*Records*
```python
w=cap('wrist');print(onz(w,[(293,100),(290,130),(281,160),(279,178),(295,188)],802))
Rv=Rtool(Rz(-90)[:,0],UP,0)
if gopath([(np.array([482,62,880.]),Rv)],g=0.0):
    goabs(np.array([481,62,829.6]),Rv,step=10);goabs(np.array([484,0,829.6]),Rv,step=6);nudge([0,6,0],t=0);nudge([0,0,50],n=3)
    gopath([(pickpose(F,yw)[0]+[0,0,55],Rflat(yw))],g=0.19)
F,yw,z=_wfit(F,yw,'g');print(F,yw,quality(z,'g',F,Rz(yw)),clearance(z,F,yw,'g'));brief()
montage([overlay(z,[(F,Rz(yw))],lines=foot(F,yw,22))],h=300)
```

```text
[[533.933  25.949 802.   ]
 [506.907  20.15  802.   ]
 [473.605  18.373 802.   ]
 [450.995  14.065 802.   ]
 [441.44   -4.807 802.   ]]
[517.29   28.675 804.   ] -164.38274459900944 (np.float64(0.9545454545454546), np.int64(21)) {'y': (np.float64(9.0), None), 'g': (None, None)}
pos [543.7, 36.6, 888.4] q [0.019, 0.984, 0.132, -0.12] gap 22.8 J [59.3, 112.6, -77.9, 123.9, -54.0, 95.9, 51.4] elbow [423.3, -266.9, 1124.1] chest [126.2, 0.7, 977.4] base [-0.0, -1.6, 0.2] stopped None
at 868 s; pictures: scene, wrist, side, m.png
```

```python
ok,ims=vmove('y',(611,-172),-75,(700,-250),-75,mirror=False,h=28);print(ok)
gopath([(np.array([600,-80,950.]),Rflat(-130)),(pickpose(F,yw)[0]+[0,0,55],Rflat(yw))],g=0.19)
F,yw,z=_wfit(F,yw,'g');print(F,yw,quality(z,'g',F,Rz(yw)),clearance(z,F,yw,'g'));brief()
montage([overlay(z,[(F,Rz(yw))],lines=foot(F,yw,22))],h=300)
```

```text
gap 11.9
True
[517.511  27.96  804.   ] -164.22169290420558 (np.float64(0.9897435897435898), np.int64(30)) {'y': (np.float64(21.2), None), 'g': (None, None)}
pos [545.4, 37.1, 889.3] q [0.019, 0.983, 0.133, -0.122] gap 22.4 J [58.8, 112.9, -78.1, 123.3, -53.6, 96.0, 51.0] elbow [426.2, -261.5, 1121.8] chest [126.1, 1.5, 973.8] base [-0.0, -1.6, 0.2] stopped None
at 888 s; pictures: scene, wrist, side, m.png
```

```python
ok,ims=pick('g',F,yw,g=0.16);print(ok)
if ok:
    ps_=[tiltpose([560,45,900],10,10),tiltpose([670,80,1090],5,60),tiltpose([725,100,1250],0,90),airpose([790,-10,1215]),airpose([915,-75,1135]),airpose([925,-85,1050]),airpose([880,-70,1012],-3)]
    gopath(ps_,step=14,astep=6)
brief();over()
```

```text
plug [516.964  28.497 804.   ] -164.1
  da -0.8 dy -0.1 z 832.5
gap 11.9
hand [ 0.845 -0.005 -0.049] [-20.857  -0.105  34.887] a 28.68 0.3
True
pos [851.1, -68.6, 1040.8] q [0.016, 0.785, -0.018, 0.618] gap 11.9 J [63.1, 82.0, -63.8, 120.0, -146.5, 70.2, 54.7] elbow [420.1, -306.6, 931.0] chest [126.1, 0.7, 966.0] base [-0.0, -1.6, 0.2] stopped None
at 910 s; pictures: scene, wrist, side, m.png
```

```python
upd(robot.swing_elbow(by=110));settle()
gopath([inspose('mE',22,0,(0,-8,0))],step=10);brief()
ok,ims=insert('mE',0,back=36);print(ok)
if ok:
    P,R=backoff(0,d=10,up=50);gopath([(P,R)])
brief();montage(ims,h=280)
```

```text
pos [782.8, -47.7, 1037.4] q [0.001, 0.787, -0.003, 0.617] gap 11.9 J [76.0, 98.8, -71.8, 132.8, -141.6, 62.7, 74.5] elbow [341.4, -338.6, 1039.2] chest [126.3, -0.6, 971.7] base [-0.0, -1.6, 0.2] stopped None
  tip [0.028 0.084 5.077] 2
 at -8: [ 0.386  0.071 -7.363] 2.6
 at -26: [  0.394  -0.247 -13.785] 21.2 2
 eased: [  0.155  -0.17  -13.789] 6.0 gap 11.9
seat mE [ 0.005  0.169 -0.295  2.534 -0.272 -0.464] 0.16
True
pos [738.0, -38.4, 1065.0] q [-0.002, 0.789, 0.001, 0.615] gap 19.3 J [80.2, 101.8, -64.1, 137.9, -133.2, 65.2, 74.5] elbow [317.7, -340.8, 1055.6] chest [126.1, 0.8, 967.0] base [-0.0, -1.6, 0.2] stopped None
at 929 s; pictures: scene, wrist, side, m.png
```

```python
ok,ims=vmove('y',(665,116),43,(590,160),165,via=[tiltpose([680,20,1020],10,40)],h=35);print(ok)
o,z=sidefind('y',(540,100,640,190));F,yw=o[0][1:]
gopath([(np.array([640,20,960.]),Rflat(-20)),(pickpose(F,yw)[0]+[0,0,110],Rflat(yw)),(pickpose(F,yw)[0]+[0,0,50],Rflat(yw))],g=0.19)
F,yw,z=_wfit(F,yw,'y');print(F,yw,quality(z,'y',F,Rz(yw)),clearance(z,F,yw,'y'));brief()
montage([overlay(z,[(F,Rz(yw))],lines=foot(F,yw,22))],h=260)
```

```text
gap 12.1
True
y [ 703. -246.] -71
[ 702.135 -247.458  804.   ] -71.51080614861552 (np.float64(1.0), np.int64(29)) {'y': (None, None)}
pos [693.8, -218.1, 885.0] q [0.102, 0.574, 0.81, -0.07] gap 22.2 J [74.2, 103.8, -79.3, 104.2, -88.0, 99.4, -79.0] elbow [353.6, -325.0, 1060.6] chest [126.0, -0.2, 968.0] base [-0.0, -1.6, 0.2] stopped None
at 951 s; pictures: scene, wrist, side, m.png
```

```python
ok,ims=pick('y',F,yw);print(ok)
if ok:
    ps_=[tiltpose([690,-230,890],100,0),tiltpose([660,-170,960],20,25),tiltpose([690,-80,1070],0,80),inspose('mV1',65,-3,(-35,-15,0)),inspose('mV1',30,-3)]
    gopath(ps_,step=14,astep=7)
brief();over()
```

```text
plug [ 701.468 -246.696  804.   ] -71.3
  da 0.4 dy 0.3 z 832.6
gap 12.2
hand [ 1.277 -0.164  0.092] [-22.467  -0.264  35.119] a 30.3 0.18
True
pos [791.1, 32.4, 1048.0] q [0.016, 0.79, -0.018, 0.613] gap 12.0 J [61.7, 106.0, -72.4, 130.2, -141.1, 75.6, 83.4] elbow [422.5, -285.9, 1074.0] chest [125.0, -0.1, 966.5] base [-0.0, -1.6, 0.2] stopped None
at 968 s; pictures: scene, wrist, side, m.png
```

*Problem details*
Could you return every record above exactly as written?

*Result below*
```python
w=cap('wrist');print(onz(w,[(293,100),(290,130),(281,160),(279,178),(295,188)],802))
Rv=Rtool(Rz(-90)[:,0],UP,0)
if gopath([(np.array([482,62,880.]),Rv)],g=0.0):
    goabs(np.array([481,62,829.6]),Rv,step=10);goabs(np.array([484,0,829.6]),Rv,step=6);nudge([0,6,0],t=0);nudge([0,0,50],n=3)
    gopath([(pickpose(F,yw)[0]+[0,0,55],Rflat(yw))],g=0.19)
F,yw,z=_wfit(F,yw,'g');print(F,yw,quality(z,'g',F,Rz(yw)),clearance(z,F,yw,'g'));brief()
montage([overlay(z,[(F,Rz(yw))],lines=foot(F,yw,22))],h=300)
```

```text
[[533.933  25.949 802.   ]
 [506.907  20.15  802.   ]
 [473.605  18.373 802.   ]
 [450.995  14.065 802.   ]
 [441.44   -4.807 802.   ]]
[517.29   28.675 804.   ] -164.38274459900944 (np.float64(0.9545454545454546), np.int64(21)) {'y': (np.float64(9.0), None), 'g': (None, None)}
pos [543.7, 36.6, 888.4] q [0.019, 0.984, 0.132, -0.12] gap 22.8 J [59.3, 112.6, -77.9, 123.9, -54.0, 95.9, 51.4] elbow [423.3, -266.9, 1124.1] chest [126.2, 0.7, 977.4] base [-0.0, -1.6, 0.2] stopped None
at 868 s; pictures: scene, wrist, side, m.png
```

```python
ok,ims=vmove('y',(611,-172),-75,(700,-250),-75,mirror=False,h=28);print(ok)
gopath([(np.array([600,-80,950.]),Rflat(-130)),(pickpose(F,yw)[0]+[0,0,55],Rflat(yw))],g=0.19)
F,yw,z=_wfit(F,yw,'g');print(F,yw,quality(z,'g',F,Rz(yw)),clearance(z,F,yw,'g'));brief()
montage([overlay(z,[(F,Rz(yw))],lines=foot(F,yw,22))],h=300)
```

```text
gap 11.9
True
[517.511  27.96  804.   ] -164.22169290420558 (np.float64(0.9897435897435898), np.int64(30)) {'y': (np.float64(21.2), None), 'g': (None, None)}
pos [545.4, 37.1, 889.3] q [0.019, 0.983, 0.133, -0.122] gap 22.4 J [58.8, 112.9, -78.1, 123.3, -53.6, 96.0, 51.0] elbow [426.2, -261.5, 1121.8] chest [126.1, 1.5, 973.8] base [-0.0, -1.6, 0.2] stopped None
at 888 s; pictures: scene, wrist, side, m.png
```

```python
ok,ims=pick('g',F,yw,g=0.16);print(ok)
if ok:
    ps_=[tiltpose([560,45,900],10,10),tiltpose([670,80,1090],5,60),tiltpose([725,100,1250],0,90),airpose([790,-10,1215]),airpose([915,-75,1135]),airpose([925,-85,1050]),airpose([880,-70,1012],-3)]
    gopath(ps_,step=14,astep=6)
brief();over()
```

```text
plug [516.964  28.497 804.   ] -164.1
  da -0.8 dy -0.1 z 832.5
gap 11.9
hand [ 0.845 -0.005 -0.049] [-20.857  -0.105  34.887] a 28.68 0.3
True
pos [851.1, -68.6, 1040.8] q [0.016, 0.785, -0.018, 0.618] gap 11.9 J [63.1, 82.0, -63.8, 120.0, -146.5, 70.2, 54.7] elbow [420.1, -306.6, 931.0] chest [126.1, 0.7, 966.0] base [-0.0, -1.6, 0.2] stopped None
at 910 s; pictures: scene, wrist, side, m.png
```

```python
upd(robot.swing_elbow(by=110));settle()
gopath([inspose('mE',22,0,(0,-8,0))],step=10);brief()
ok,ims=insert('mE',0,back=36);print(ok)
if ok:
    P,R=backoff(0,d=10,up=50);gopath([(P,R)])
brief();montage(ims,h=280)
```

```text
pos [782.8, -47.7, 1037.4] q [0.001, 0.787, -0.003, 0.617] gap 11.9 J [76.0, 98.8, -71.8, 132.8, -141.6, 62.7, 74.5] elbow [341.4, -338.6, 1039.2] chest [126.3, -0.6, 971.7] base [-0.0, -1.6, 0.2] stopped None
  tip [0.028 0.084 5.077] 2
 at -8: [ 0.386  0.071 -7.363] 2.6
 at -26: [  0.394  -0.247 -13.785] 21.2 2
 eased: [  0.155  -0.17  -13.789] 6.0 gap 11.9
seat mE [ 0.005  0.169 -0.295  2.534 -0.272 -0.464] 0.16
True
pos [738.0, -38.4, 1065.0] q [-0.002, 0.789, 0.001, 0.615] gap 19.3 J [80.2, 101.8, -64.1, 137.9, -133.2, 65.2, 74.5] elbow [317.7, -340.8, 1055.6] chest [126.1, 0.8, 967.0] base [-0.0, -1.6, 0.2] stopped None
at 929 s; pictures: scene, wrist, side, m.png
```

```python
ok,ims=vmove('y',(665,116),43,(590,160),165,via=[tiltpose([680,20,1020],10,40)],h=35);print(ok)
o,z=sidefind('y',(540,100,640,190));F,yw=o[0][1:]
gopath([(np.array([640,20,960.]),Rflat(-20)),(pickpose(F,yw)[0]+[0,0,110],Rflat(yw)),(pickpose(F,yw)[0]+[0,0,50],Rflat(yw))],g=0.19)
F,yw,z=_wfit(F,yw,'y');print(F,yw,quality(z,'y',F,Rz(yw)),clearance(z,F,yw,'y'));brief()
montage([overlay(z,[(F,Rz(yw))],lines=foot(F,yw,22))],h=260)
```

```text
gap 12.1
True
y [ 703. -246.] -71
[ 702.135 -247.458  804.   ] -71.51080614861552 (np.float64(1.0), np.int64(29)) {'y': (None, None)}
pos [693.8, -218.1, 885.0] q [0.102, 0.574, 0.81, -0.07] gap 22.2 J [74.2, 103.8, -79.3, 104.2, -88.0, 99.4, -79.0] elbow [353.6, -325.0, 1060.6] chest [126.0, -0.2, 968.0] base [-0.0, -1.6, 0.2] stopped None
at 951 s; pictures: scene, wrist, side, m.png
```

```python
ok,ims=pick('y',F,yw);print(ok)
if ok:
    ps_=[tiltpose([690,-230,890],100,0),tiltpose([660,-170,960],20,25),tiltpose([690,-80,1070],0,80),inspose('mV1',65,-3,(-35,-15,0)),inspose('mV1',30,-3)]
    gopath(ps_,step=14,astep=7)
brief();over()
```

```text
plug [ 701.468 -246.696  804.   ] -71.3
  da 0.4 dy 0.3 z 832.6
gap 12.2
hand [ 1.277 -0.164  0.092] [-22.467  -0.264  35.119] a 30.3 0.18
True
pos [791.1, 32.4, 1048.0] q [0.016, 0.79, -0.018, 0.613] gap 12.0 J [61.7, 106.0, -72.4, 130.2, -141.1, 75.6, 83.4] elbow [422.5, -285.9, 1074.0] chest [125.0, -0.1, 966.5] base [-0.0, -1.6, 0.2] stopped None
at 968 s; pictures: scene, wrist, side, m.png
```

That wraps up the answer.